Running for president is exhausting even for the spryest of candidates. Rare are those who make it through the gantlet unscathed. Biden largely escaped the ordeal during the 2020 campaign because Covid-19 limited most in-person events. Now, incumbency affords him conveniences that ease the burden of the campaign trail: no serious primary challenge, helicopters and motorcades that whisk him from place to place and ample support staff 24 hours a day.

Biden gets the most attentive health care imaginable, and his annual physicals have not revealed serious health concerns. Nonetheless, his physician, Kevin O’Connor, is always observing him “like a hawk, whether he wants it or not,” according to one close adviser.

Still, advisers dismiss the idea that he’s encased in bubble wrap, insulated from the job’s demands. They cite instances of Biden getting awakened to deal with a fresh crisis; plowing through briefing papers and making hand notes in margins; and rousing his staff during long flights home on Air Force One to talk business.

Around 7 or 8 p.m., aides leave him with a couple of hundred pages of reading material and then provide updates before 7:30 a.m.

Stefanie Feldman, the White House staff secretary, describes a moment during the marathon flight home from Biden’s meetings on the NATO trip when he unexpectedly came back to the staff cabin.

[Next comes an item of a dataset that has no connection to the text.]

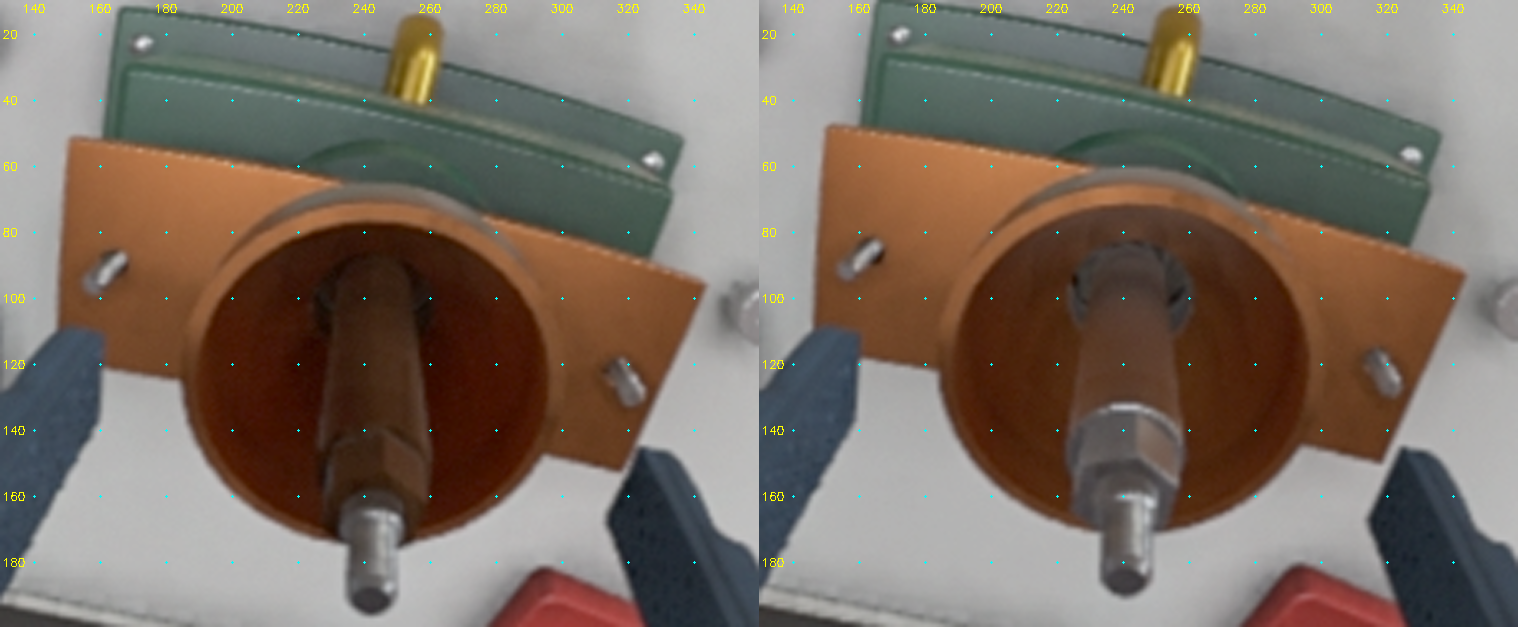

Aides were “passed out from exhaustion,” she said, and “the president came out and wanted to thank everyone for their work. I was kicking people to wake them up and engage with the president, who wanted to engage with his staff. If only I had the energy of an 80-year-old President Biden.”

Marty Walsh, the former secretary of labor, recalled an instance in 2021 when he was riding with Biden to an event at a Hummer plant in Michigan, and the president began dictating revisions to his planned speech off the top of his head.

“I thought to myself, ‘Wow, I wish more people could see this,’” he said.

“The president isn’t falling down every day, for crying out loud,” Walsh continued. “If you’ve ever given him a hug, you’re going to feel the man is solid. He’s in good shape.”

In a social media age when presidential slip-ups are grist for viral videos, Biden’s advisers recognize he has little room for error. Any president can forget a name or place, mangle a sentence or tumble over a tripping hazard. And they have. With Biden, displays of frailty are bound to get more scrutiny given the propensity of many voters to believe he shouldn't run again.

Advisers recognize this dynamic as well as the political cost of the next awkward moment.

They gave a collective groan when Biden fell at the Air Force Academy, knowing the episode wouldn’t soon be forgotten. It turns out the sandbag had been camouflaged so that it would blend in, making it easier to miss, a senior White House aide said.

“It happened in seconds,” another aide said, “but it’s going to be in front of us for months and maybe years.”